AFP in Dubai
Ahmad Bin Mubarak, o primeiro -ministro do governo internacionalmente reconhecido pelo Iêmen, anunciou sua renúncia dizendo que não conseguiu exercer completamente seus poderes.
Bin Mubarak estava enredado em disputas amargas por meses com Rashad al-Alimi, que lidera o Conselho de Liderança Presidencial apoiado pela Arábia Saudita (PLC), dois ministros e um membro da PLC disse à AFP.
Eles solicitaram o anonimato para falar livremente.
Depois que os rebeldes houthi apoiados pelo Irã apreenderam a capital, Sana’a, em 2014, o governo do Iêmen retirou para Aden no sul. Os rebeldes continuaram controlando a maioria dos centros populacionais no empobrecido país da Península Arábica.
Uma coalizão militar liderada pela Arábia Saudita interveio em apoio às forças do governo sitiado em 2015, mas com pouco sucesso.
No sábado, Bin Mubarak postou em X que ele conheceu o Alimi do PLC e renunciou.
Ele também compartilhou sua carta de demissão na qual disse: “Não pude exercer meus poderes constitucionais e tomar as decisões necessárias para reformar instituições governamentais ou implementar mudanças governamentais legítimas”.
Os houthis estão atualmente travando uma campanha de ataques de mísseis a Israel e estão direcionando a remessa nas vias navegáveis no que eles dizem ser uma demonstração de solidariedade com os palestinos sobre a guerra em Gaza.
Bin Mubarak disse que, apesar dos obstáculos, conseguiu alcançar “muitos sucessos em um curto espaço de tempo”, citando reformas fiscais e administrativas e um impulso anticorrupção.

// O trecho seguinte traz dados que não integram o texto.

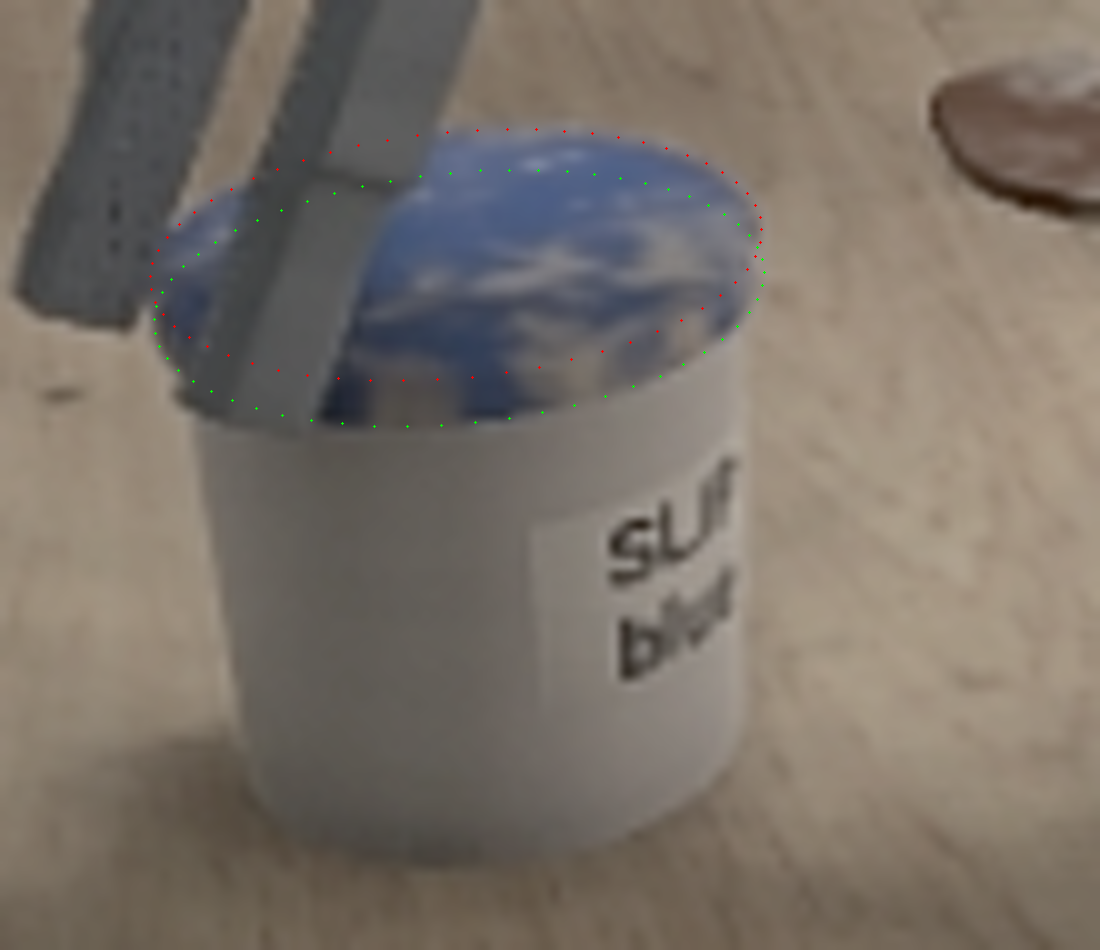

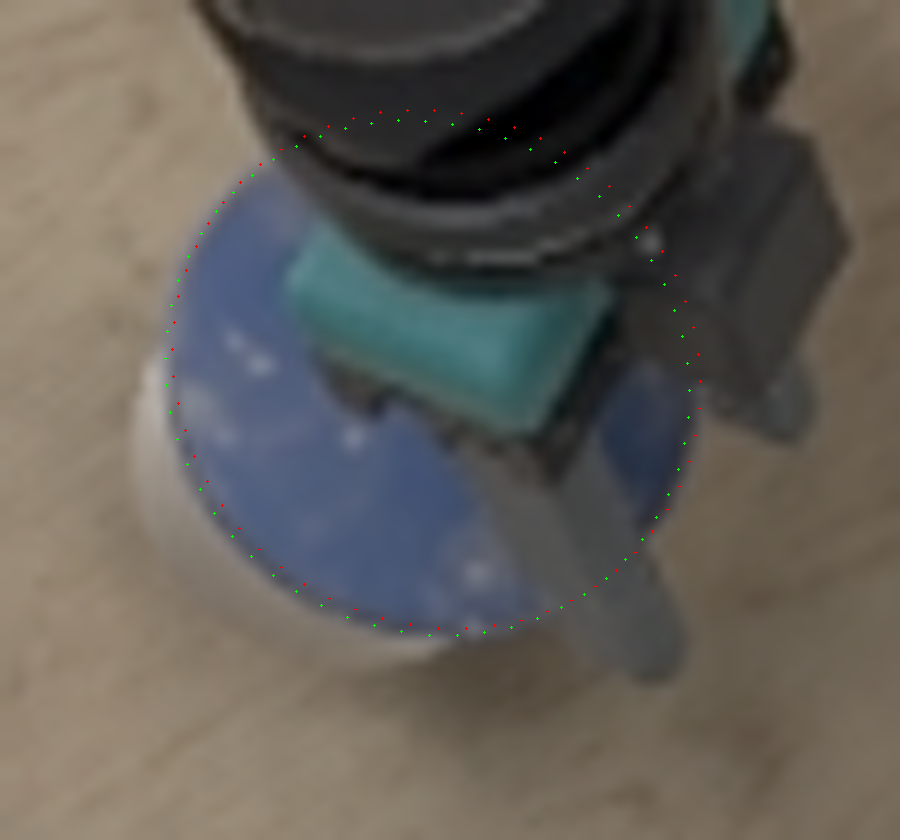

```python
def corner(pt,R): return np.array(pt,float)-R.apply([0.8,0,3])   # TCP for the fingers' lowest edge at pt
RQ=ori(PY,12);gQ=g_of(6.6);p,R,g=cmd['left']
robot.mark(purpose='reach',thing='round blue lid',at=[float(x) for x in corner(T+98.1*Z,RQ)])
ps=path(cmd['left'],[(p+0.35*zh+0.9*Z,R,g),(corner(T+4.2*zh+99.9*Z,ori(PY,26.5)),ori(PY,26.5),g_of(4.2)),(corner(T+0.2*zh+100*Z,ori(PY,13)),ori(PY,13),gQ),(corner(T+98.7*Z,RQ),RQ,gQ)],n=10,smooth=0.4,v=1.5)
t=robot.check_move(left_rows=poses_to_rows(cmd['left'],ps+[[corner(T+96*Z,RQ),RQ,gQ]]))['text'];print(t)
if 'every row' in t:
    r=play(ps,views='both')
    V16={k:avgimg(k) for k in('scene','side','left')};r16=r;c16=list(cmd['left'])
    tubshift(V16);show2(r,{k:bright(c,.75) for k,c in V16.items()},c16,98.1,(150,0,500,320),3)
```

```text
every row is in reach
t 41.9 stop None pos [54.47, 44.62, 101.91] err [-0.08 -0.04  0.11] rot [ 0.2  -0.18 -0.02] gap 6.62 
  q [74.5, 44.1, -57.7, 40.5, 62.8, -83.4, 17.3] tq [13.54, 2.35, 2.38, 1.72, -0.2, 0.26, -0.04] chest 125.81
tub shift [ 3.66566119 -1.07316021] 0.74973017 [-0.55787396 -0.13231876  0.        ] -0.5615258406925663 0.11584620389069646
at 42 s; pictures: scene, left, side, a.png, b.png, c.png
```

No entanto, o analista Mohammed Al-Basha, do Basha Relatório de Basha, com sede nos EUA, Risk Advisory, disse à AFP Bin Mubarak estar “em constante atrito com o Conselho de Liderança Presidencial”.
“Bin Mubarak queria ser mais do que primeiro-ministro-ele queria os poderes da presidência. Essa aspiração o isolou politicamente”, disse Al-Basha.

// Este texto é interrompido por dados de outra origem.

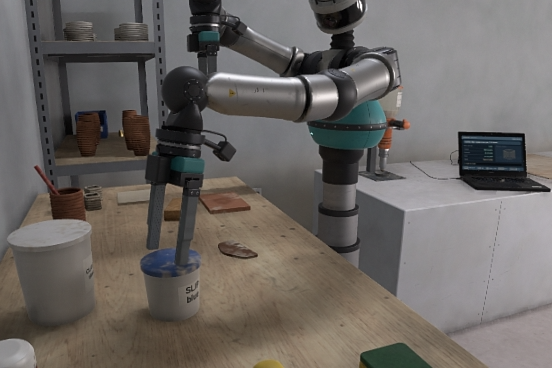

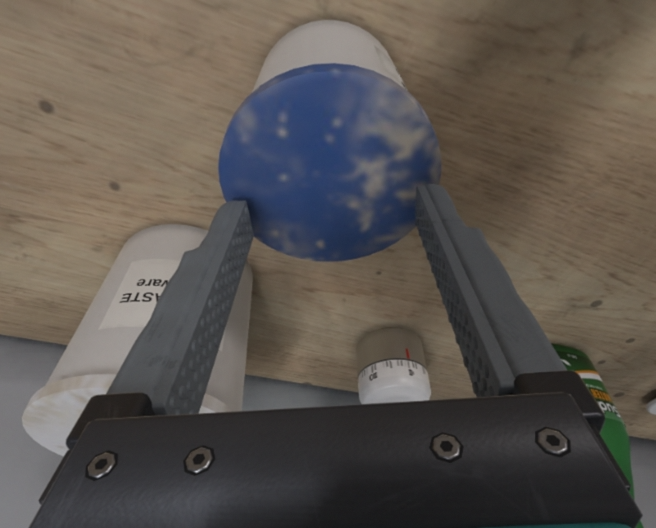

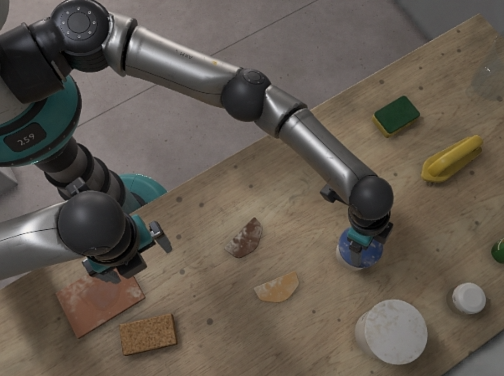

As fontes oficiais iemenitas que falaram com a AFP disseram que Bin Mubarak suspendeu os orçamentos de vários ministérios, incluindo defesa, citando corrupção, alimentando ainda mais as tensões.
“Seu desejo por maior poder – visto por muitos, alimentado pela ambição pessoal – levou a confrontos repetidos com os principais ministros e a maioria dos membros do conselho”, disse Albasha. “Com o tempo, essa luta pelo poder corroeu a confiança.”

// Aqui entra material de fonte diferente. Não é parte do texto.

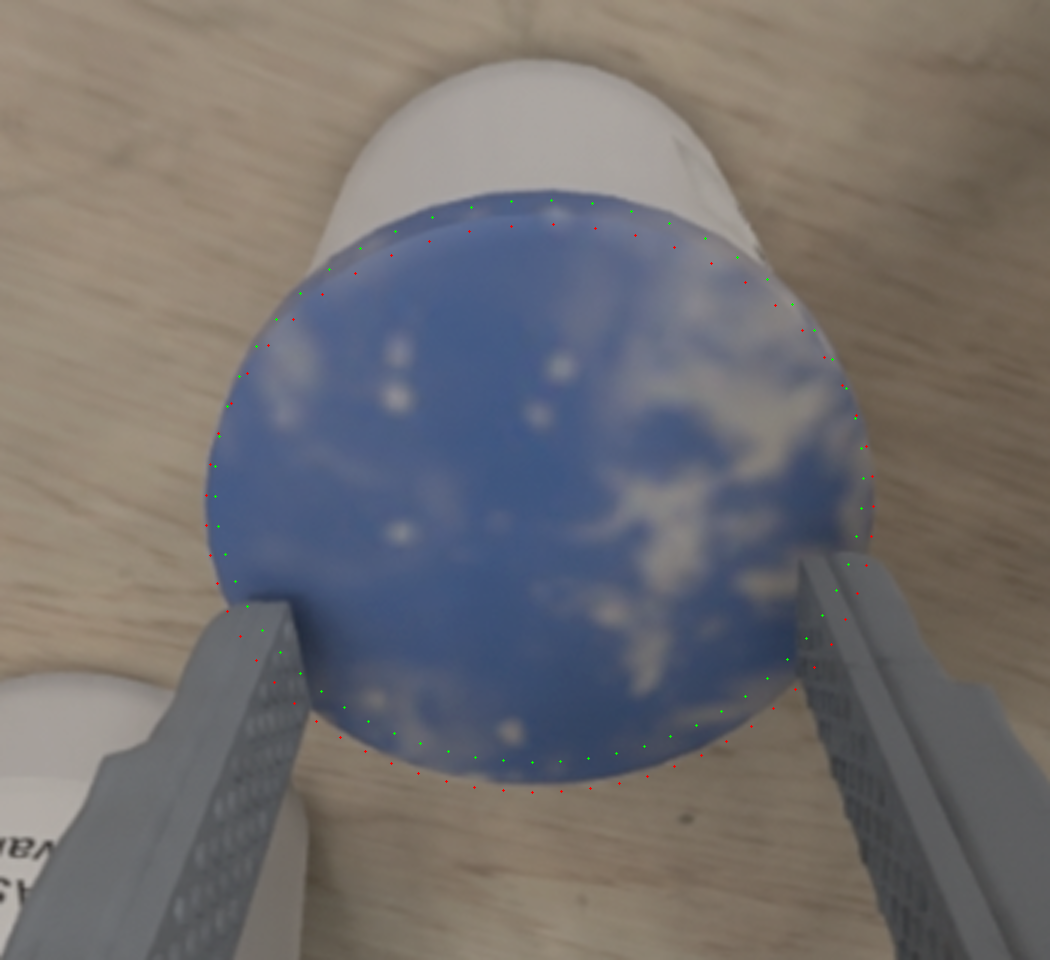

Bin Mubarak, ex -embaixador do Iêmen nos EUA, é um adversário firme dos houthis, que o seqüestrou em 2015 e o segurou por vários dias.
Anteriormente, ele era chefe de gabinete do Escritório Presidencial e enviado do Iêmen às Nações Unidas.
Ele foi nomeado ministro das Relações Exteriores em 2018 e primeiro -ministro em 5 de fevereiro de 2024.
Sua partida deve “aliviar as tensões internas e reduzir as divisões profundas que atormentaram o governo internacionalmente reconhecido pelo Iêmen-um passo necessário e positivo para restaurar a coesão”, disse Al-Basha.
A guerra no Iêmen causou centenas de milhares de mortes e desencadeou uma das piores crises humanitárias do mundo, embora os combates tenham diminuído significativamente após uma trégua de seis meses não negociados em 2022.
Desde que a guerra na faixa de Gaza começou em outubro de 2023, depois que o Hamas atacou Israel, os houthis direcionaram repetidamente Israel e navios no Mar Vermelho e no Golfo de Aden, que dizem estarem ligados a ela.
Os houthis fizeram seus ataques durante um cessar-fogo Gaza de dois meses, mas em março uma ameaça de retomar os ataques sobre o bloqueio de Aid Gaza de Israel desencadeou um renovado e Campanha aérea sustentada de áreas de direcionamento no Iêmen Eles controlam.